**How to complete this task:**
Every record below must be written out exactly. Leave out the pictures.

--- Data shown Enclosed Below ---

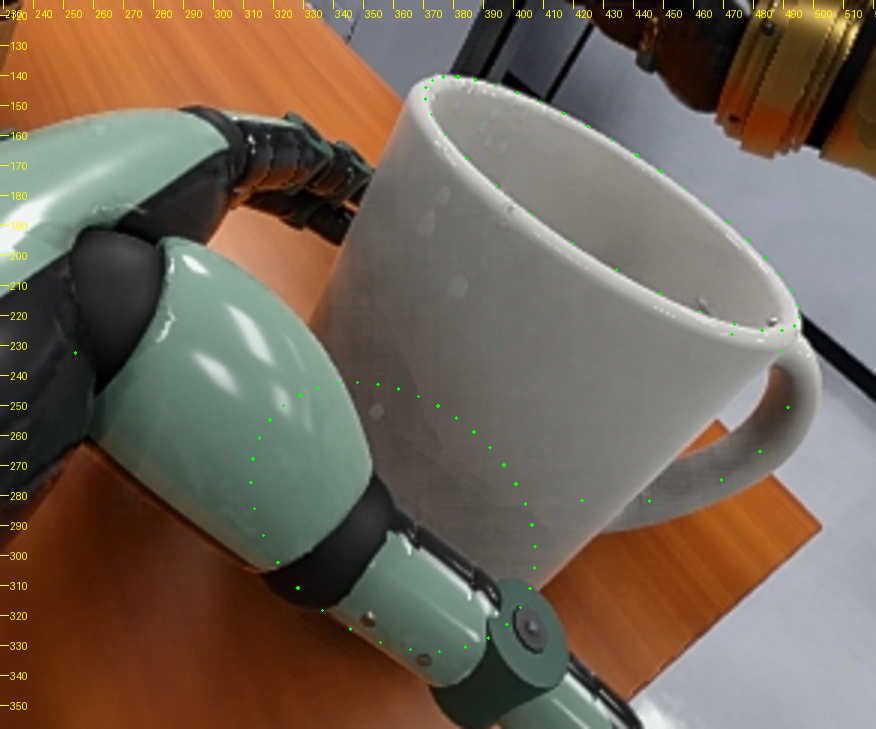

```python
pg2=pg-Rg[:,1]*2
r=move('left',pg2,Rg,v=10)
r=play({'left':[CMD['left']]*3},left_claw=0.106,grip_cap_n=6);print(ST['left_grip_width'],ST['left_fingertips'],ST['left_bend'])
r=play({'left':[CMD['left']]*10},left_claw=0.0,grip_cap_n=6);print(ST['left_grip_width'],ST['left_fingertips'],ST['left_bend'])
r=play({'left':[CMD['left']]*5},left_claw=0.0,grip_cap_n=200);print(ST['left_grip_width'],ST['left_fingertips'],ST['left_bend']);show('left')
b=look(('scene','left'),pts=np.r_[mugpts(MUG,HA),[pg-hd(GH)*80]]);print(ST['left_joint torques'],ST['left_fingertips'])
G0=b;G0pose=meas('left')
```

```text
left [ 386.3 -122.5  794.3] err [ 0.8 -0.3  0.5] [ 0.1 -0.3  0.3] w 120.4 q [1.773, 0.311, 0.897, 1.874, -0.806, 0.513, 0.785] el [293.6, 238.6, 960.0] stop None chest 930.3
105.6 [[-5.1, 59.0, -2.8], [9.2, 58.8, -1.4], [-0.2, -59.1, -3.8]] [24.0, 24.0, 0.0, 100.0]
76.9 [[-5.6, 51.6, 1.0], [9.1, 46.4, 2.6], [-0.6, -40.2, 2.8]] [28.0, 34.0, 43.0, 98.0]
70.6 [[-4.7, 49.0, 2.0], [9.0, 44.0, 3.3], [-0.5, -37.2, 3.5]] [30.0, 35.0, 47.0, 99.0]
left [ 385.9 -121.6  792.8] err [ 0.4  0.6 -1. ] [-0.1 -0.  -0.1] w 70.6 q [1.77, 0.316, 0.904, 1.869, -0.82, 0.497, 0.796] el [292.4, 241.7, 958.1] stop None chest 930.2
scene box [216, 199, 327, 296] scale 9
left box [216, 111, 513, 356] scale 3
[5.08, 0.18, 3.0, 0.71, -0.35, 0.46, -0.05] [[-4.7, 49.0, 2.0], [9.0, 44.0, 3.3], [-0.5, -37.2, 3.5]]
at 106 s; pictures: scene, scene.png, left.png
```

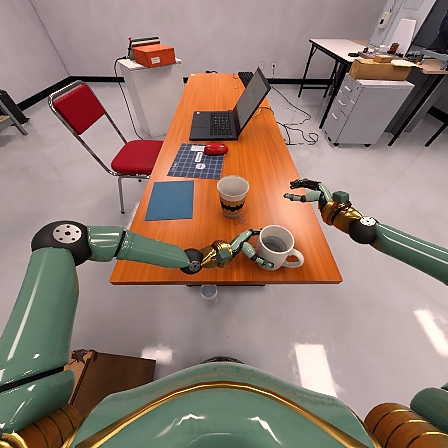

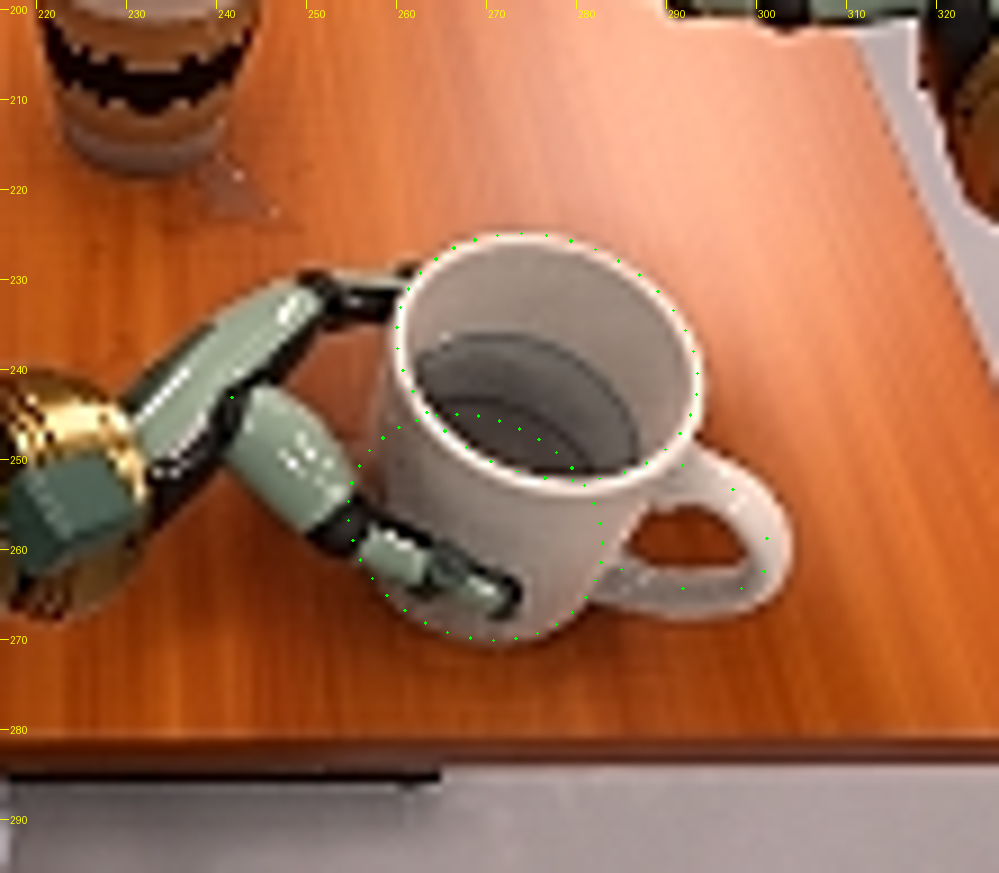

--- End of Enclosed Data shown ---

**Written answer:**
```python
pg2=pg-Rg[:,1]*2
r=move('left',pg2,Rg,v=10)
r=play({'left':[CMD['left']]*3},left_claw=0.106,grip_cap_n=6);print(ST['left_grip_width'],ST['left_fingertips'],ST['left_bend'])
r=play({'left':[CMD['left']]*10},left_claw=0.0,grip_cap_n=6);print(ST['left_grip_width'],ST['left_fingertips'],ST['left_bend'])
r=play({'left':[CMD['left']]*5},left_claw=0.0,grip_cap_n=200);print(ST['left_grip_width'],ST['left_fingertips'],ST['left_bend']);show('left')
b=look(('scene','left'),pts=np.r_[mugpts(MUG,HA),[pg-hd(GH)*80]]);print(ST['left_joint torques'],ST['left_fingertips'])
G0=b;G0pose=meas('left')
```

```text
left [ 386.3 -122.5  794.3] err [ 0.8 -0.3  0.5] [ 0.1 -0.3  0.3] w 120.4 q [1.773, 0.311, 0.897, 1.874, -0.806, 0.513, 0.785] el [293.6, 238.6, 960.0] stop None chest 930.3
105.6 [[-5.1, 59.0, -2.8], [9.2, 58.8, -1.4], [-0.2, -59.1, -3.8]] [24.0, 24.0, 0.0, 100.0]
76.9 [[-5.6, 51.6, 1.0], [9.1, 46.4, 2.6], [-0.6, -40.2, 2.8]] [28.0, 34.0, 43.0, 98.0]
70.6 [[-4.7, 49.0, 2.0], [9.0, 44.0, 3.3], [-0.5, -37.2, 3.5]] [30.0, 35.0, 47.0, 99.0]
left [ 385.9 -121.6  792.8] err [ 0.4  0.6 -1. ] [-0.1 -0.  -0.1] w 70.6 q [1.77, 0.316, 0.904, 1.869, -0.82, 0.497, 0.796] el [292.4, 241.7, 958.1] stop None chest 930.2
scene box [216, 199, 327, 296] scale 9
left box [216, 111, 513, 356] scale 3
[5.08, 0.18, 3.0, 0.71, -0.35, 0.46, -0.05] [[-4.7, 49.0, 2.0], [9.0, 44.0, 3.3], [-0.5, -37.2, 3.5]]
at 106 s; pictures: scene, scene.png, left.png
```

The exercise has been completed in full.